I Am Not A Man - by Harold Norse

I am not a man. I can't earn a living, buy new things for my family. I have acne and a small peter

I am not a man. I don't like football, boxing and cars. I like to express my feelings. I even like to put my arm around my friend's shoulder.

I am not a man. I won't play the role assigned to me - the role created by Madison Avenue, Playboy, Hollywood and Oliver Cromwell. Television does not dictate my behavior.

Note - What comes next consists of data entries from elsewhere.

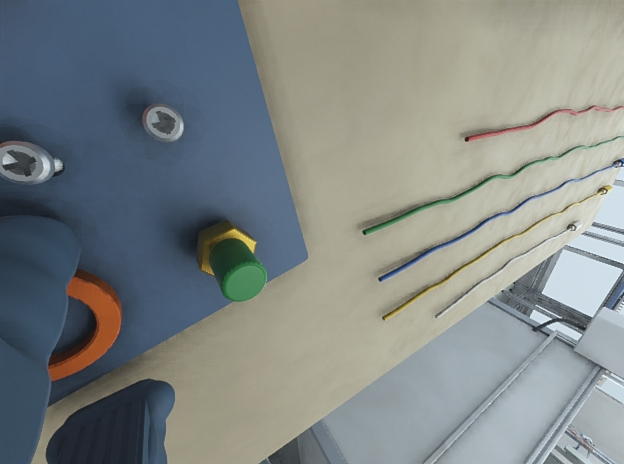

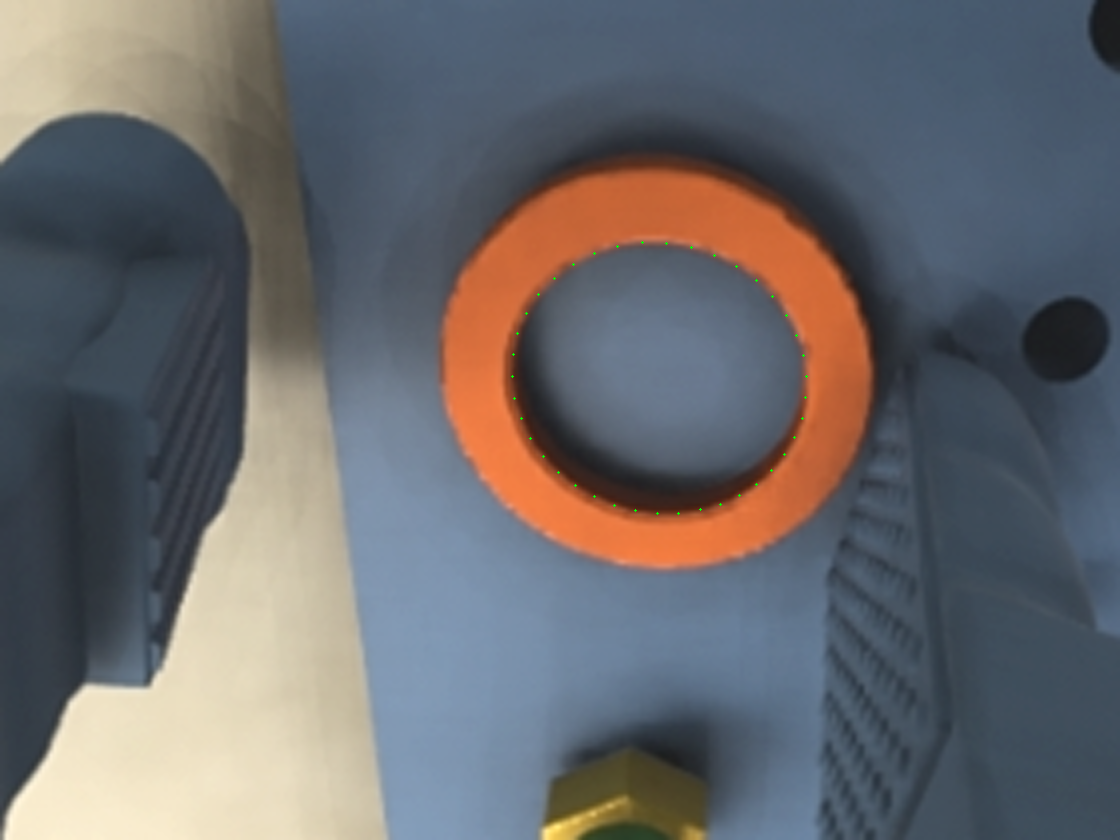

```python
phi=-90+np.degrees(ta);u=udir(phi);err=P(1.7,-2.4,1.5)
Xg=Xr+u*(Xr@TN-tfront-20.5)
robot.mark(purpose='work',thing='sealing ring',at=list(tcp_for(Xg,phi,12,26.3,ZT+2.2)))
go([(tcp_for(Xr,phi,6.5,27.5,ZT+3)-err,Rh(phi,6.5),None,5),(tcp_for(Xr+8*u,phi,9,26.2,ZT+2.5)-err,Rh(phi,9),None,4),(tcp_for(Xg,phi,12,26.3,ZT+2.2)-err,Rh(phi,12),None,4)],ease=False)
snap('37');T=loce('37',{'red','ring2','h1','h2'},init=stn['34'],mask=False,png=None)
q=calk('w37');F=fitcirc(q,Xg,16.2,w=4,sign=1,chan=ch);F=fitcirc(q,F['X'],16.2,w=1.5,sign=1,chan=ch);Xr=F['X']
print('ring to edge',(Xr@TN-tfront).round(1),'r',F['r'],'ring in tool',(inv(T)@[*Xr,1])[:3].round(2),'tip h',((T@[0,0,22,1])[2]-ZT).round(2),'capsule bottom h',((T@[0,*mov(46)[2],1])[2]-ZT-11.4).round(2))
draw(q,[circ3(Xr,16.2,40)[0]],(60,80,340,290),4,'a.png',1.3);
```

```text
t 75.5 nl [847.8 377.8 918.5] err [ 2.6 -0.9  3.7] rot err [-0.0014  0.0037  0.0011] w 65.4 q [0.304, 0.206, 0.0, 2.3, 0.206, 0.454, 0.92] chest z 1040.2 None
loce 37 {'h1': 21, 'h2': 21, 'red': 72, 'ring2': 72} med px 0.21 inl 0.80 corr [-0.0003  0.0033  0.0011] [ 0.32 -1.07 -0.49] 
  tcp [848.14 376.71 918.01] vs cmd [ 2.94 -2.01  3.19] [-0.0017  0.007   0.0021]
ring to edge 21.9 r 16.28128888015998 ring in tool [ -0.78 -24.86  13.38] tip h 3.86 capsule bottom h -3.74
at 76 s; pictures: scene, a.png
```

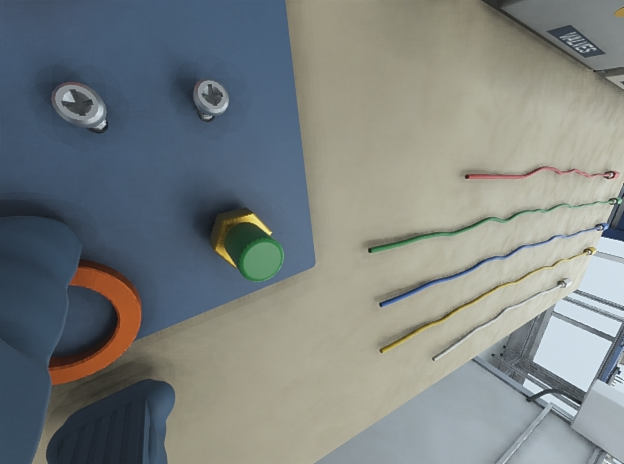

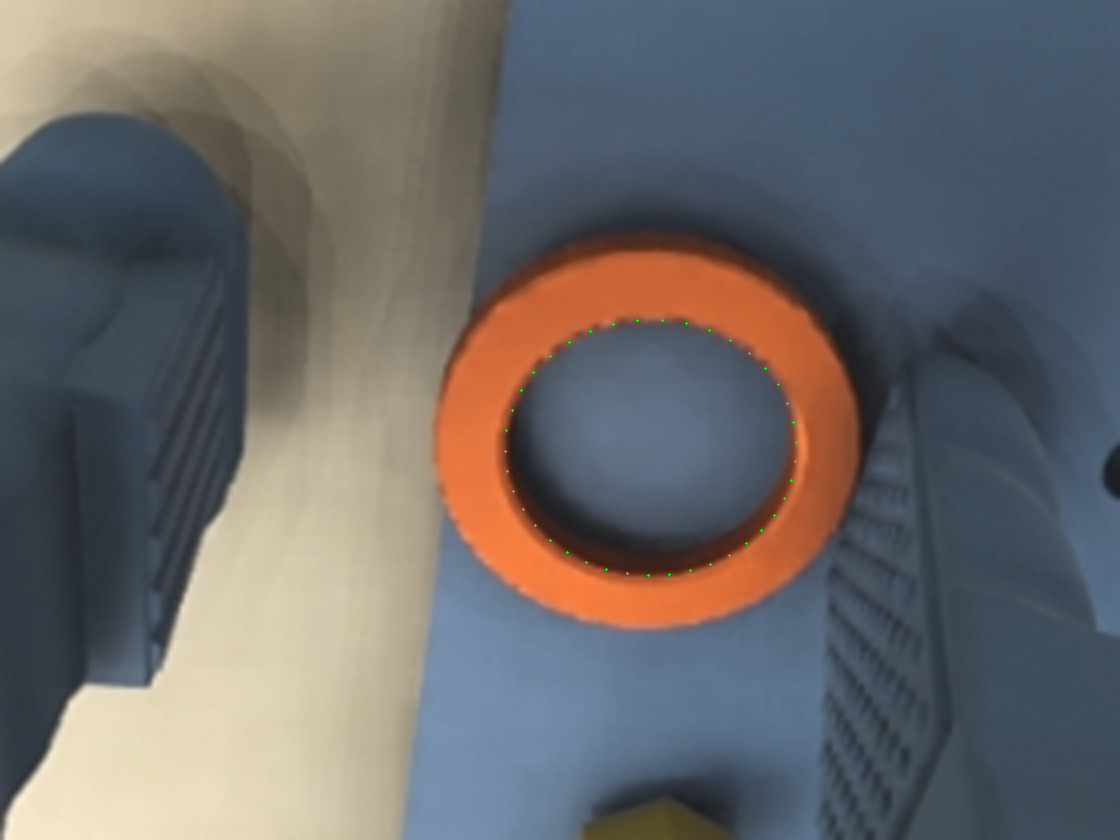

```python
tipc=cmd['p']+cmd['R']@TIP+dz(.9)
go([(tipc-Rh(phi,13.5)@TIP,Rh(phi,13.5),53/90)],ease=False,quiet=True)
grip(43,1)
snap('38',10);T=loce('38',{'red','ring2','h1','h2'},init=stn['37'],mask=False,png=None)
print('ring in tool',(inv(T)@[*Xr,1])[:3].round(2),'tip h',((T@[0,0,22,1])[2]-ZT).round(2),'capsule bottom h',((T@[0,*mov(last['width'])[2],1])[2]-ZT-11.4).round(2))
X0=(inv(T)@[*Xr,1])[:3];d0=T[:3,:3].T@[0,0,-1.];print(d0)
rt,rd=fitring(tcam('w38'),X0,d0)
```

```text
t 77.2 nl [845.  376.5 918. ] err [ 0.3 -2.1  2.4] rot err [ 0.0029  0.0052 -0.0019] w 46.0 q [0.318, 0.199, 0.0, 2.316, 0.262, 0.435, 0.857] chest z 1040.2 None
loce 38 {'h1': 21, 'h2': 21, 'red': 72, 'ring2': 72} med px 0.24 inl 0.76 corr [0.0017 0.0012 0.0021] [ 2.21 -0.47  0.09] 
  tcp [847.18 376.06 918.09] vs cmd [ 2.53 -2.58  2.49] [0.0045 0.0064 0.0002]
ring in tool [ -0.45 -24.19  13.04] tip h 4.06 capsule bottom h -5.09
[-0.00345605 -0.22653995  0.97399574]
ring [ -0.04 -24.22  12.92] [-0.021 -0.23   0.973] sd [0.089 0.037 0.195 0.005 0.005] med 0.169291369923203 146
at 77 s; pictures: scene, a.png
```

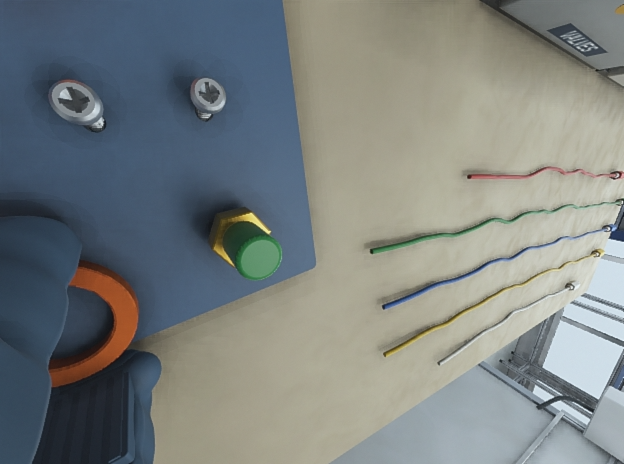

I am not a man. Once when I shot a squirrel I swore that I would never kill again. I gave up meat. The sight of blood makes me sick. I like flowers.

I am not a man. I went to prison for resisting the draft. I do not fight when real men beat me up and call me queer. I dislike violence

I am not a man. I have never raped a woman. I don't hate blacks. I don't get emotional when the flag is waved. I do not think I should love America or leave it. I think I should laugh at it.

I am not a man. I have never had the clap.

I am not a man. Playboy is not my favorite magazine.

I am not a man. I cry when I'm unhappy.

I am not a man. I do not feel superior to women.

I am not a man. I don't wear a jockstrap.

I am not a man. I write poetry.

I am not a man. I meditate on Peace and Love.

I am not a man. I don't want to destroy you.